AI companies continue to paint the tech as a mesmerizing, revolutionary inflection point for humanity that justifies enormous capital expenditures to run wildly resource-intensive AI models.

But when real-life users become more familiar with the tech — realizing that, at their core, products like ChatGPT are word prediction algorithms rather than human-like sentient entities — it can be a major turnoff, as the Wall Street Journal reports.

As detailed in a study published in the Journal of Marketing earlier this year, an international team of researchers found that the AI’s biggest fans tend to be the people with the shallowest familiarity with it.

“Contrary to expectations revealed in four surveys, cross-country data and six additional studies find that people with lower AI literacy are typically more receptive to AI,” they wrote, proposing that “people with lower AI literacy are more likely to perceive AI as magical and experience feelings of awe in the face of AI’s execution of tasks that seem to require uniquely human attributes.”

It’s an especially pertinent topic due to the widespread use of the tech among students, who may lack the literacy to make informed decisions on when or how to use AI — and employ it as a crutch to avoid learning deeper reasoning, writing, and research skills of their own. Of course, those students are likely to become even more reliant on companies like OpenAI as they age and enter the workforce.

“When you don’t really get what’s going on under the hood, AI creating these things seems amazing, and that’s when it can feel magical,” University of Southern California associate professor of marketing Stephanie Tully told the WSJ. “And that feeling can actually increase people’s willingness to use it.”
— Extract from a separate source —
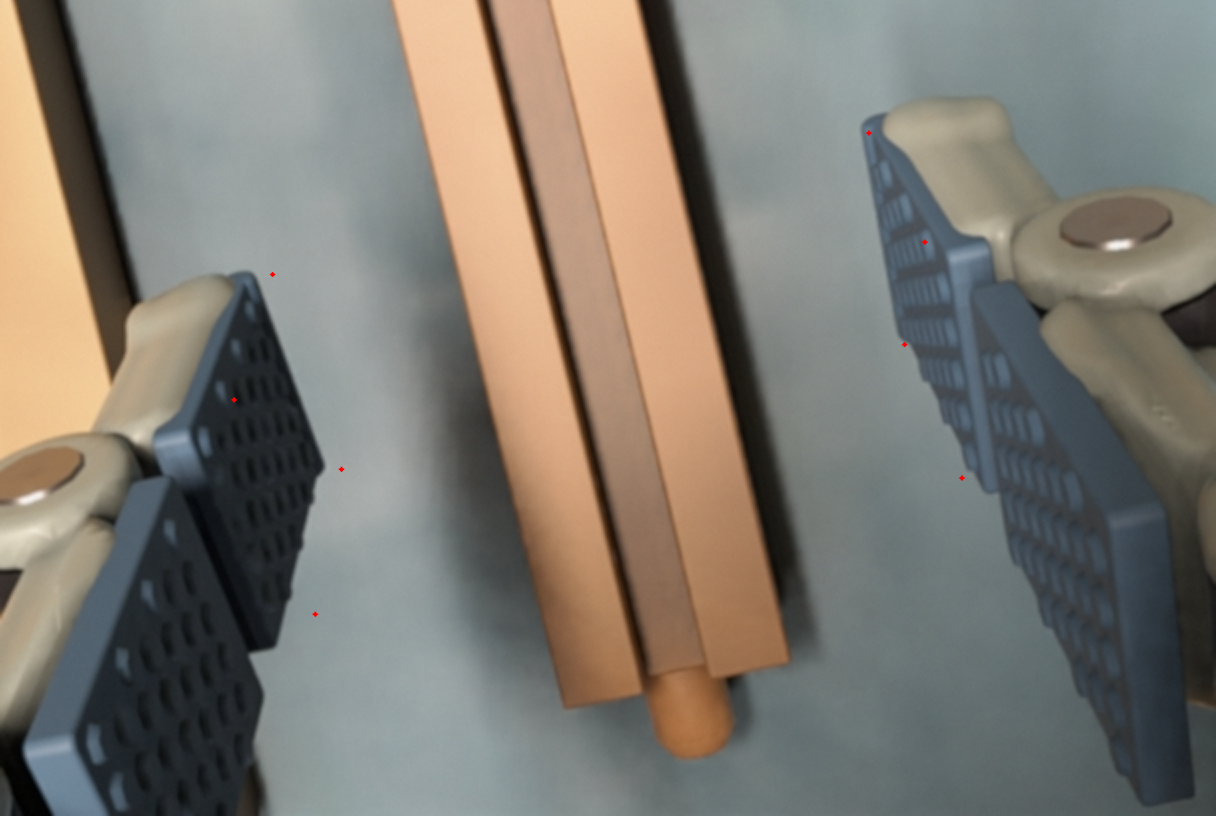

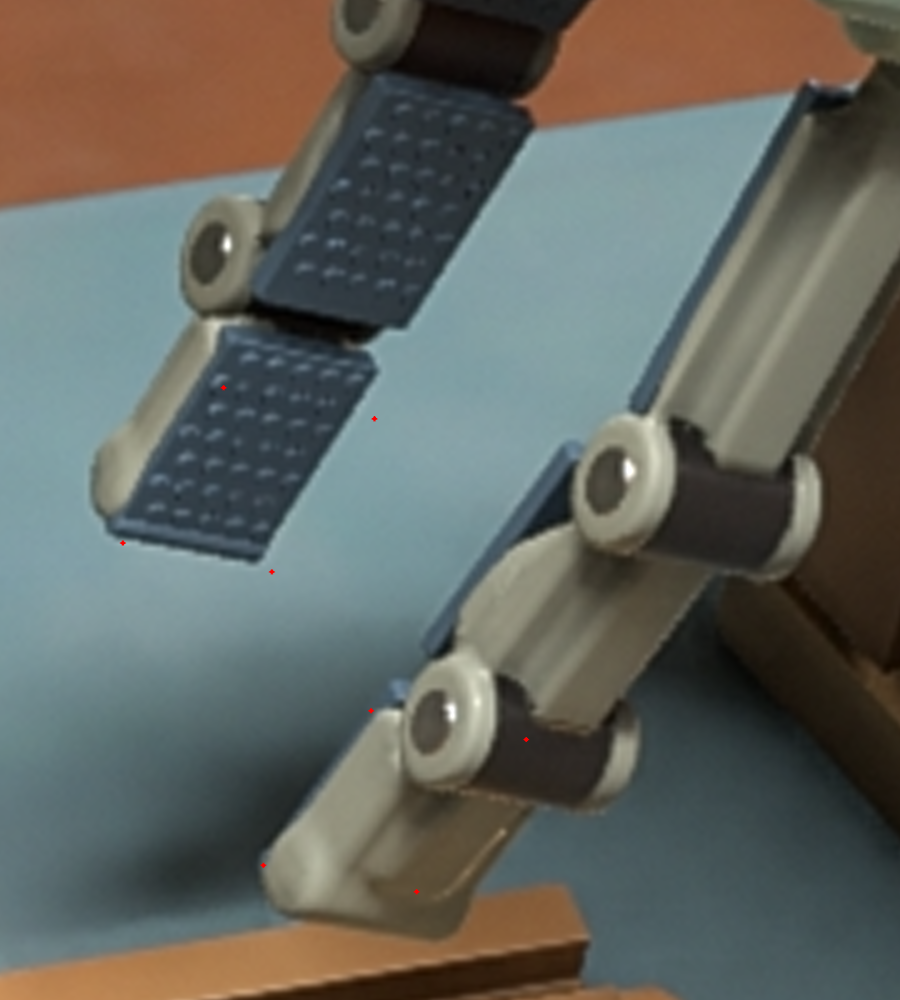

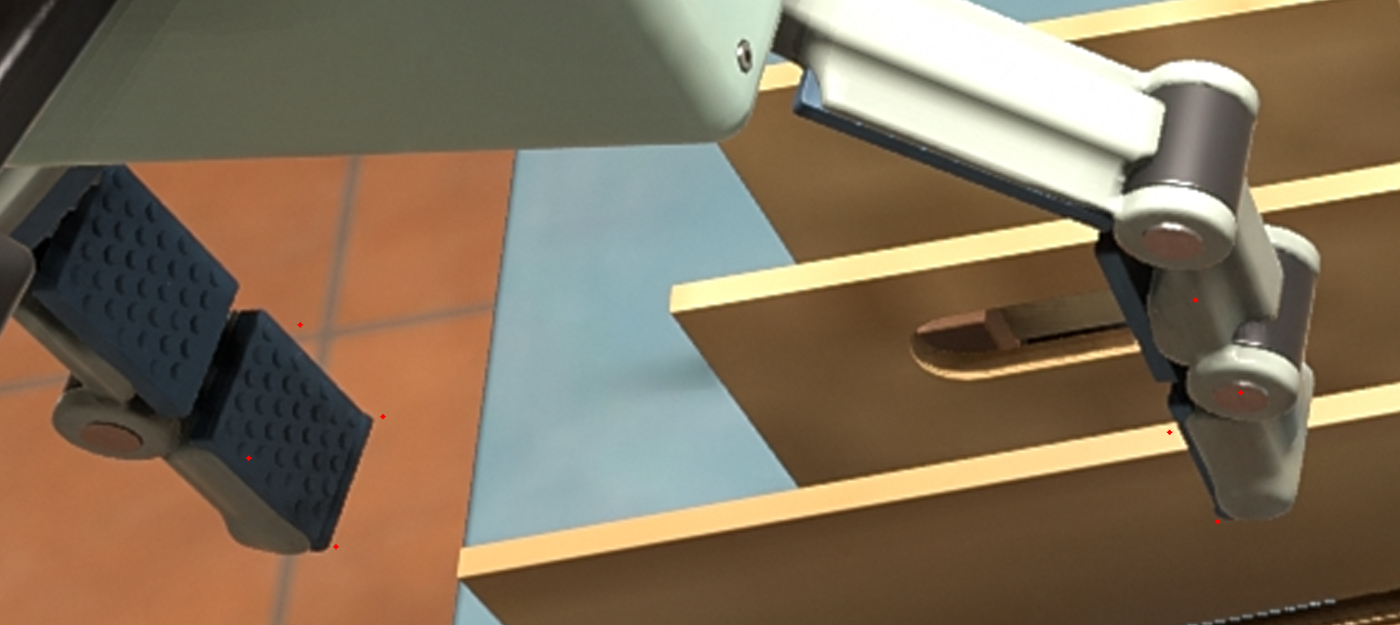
The findings should serve as a wake-up call for the industry. Instead of leading to higher adoption, those who are more clued in to how the tech works are less likely to use it, flying in the face of the assumption that greater technical knowledge will lead to wider adoption.

“In other domains, like wine, the people who know the most about it are wine lovers,” Tully told the WSJ. “With AI, it’s the opposite.”

In an experiment, the researchers gave 234 undergraduate students a questionnaire, asking them whether they would use AI to help with writing four different papers.

Those who scored lower on AI literacy were more willing to use the tech to complete the assignments. That’s despite them being more concerned about AI ethics and its potential to impact humanity negatively.

“Understanding that AI is just pattern-matching can strip away the emotional experience,” coauthor and George Washington University assistant professor of marketing Gil Appel told the WSJ.

The team corroborated their own findings by pointing to several other studies that also showed lower AI literacy was associated with greater willingness to use the tech.

As a result, the researchers argue that users should be educated about how AI works so they can make better-informed decisions.

“With the increase in AI around us, consumers should have a basic level of literacy to be able to understand when AI might have important limitations,” Tully told the WSJ.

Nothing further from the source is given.